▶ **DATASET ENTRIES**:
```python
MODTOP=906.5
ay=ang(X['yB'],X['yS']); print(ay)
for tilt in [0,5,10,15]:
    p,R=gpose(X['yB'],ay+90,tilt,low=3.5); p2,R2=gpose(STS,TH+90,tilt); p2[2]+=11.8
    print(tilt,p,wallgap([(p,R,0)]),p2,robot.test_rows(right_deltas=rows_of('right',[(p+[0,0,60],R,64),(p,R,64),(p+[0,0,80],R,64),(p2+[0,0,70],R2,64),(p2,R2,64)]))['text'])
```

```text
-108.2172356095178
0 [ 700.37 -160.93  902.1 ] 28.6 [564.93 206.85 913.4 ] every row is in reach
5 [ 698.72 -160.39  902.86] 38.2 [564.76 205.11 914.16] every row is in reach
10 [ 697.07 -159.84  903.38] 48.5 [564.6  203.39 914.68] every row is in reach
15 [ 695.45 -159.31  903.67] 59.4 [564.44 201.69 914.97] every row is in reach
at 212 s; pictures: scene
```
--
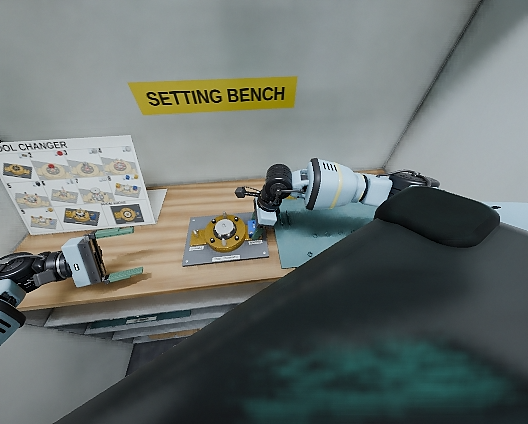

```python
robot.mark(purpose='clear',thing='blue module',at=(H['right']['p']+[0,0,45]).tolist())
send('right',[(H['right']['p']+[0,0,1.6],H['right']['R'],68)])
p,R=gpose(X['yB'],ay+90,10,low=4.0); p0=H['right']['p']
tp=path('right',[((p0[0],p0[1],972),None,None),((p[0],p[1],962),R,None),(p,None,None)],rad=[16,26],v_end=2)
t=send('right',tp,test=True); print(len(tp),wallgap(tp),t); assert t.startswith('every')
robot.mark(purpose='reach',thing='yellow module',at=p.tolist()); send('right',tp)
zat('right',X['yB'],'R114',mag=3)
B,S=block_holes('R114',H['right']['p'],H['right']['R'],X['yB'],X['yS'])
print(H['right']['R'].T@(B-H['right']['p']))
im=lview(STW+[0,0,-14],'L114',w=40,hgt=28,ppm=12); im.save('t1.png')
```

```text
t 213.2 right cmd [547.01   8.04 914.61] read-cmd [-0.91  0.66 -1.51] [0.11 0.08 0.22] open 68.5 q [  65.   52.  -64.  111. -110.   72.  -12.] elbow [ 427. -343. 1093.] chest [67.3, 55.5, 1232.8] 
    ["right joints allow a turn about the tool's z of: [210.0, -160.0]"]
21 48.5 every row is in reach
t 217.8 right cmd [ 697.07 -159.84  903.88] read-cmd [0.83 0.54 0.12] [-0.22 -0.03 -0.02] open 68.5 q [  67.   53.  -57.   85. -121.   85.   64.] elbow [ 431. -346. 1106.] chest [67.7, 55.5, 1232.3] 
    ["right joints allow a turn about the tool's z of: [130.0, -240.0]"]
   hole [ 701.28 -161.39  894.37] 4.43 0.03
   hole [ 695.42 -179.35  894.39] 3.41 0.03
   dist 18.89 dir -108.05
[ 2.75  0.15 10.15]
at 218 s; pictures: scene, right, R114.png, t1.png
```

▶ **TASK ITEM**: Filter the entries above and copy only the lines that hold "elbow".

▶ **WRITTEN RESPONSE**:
t 213.2 right cmd [547.01   8.04 914.61] read-cmd [-0.91  0.66 -1.51] [0.11 0.08 0.22] open 68.5 q [  65.   52.  -64.  111. -110.   72.  -12.] elbow [ 427. -343. 1093.] chest [67.3, 55.5, 1232.8] 
t 217.8 right cmd [ 697.07 -159.84  903.88] read-cmd [0.83 0.54 0.12] [-0.22 -0.03 -0.02] open 68.5 q [  67.   53.  -57.   85. -121.   85.   64.] elbow [ 431. -346. 1106.] chest [67.7, 55.5, 1232.3] 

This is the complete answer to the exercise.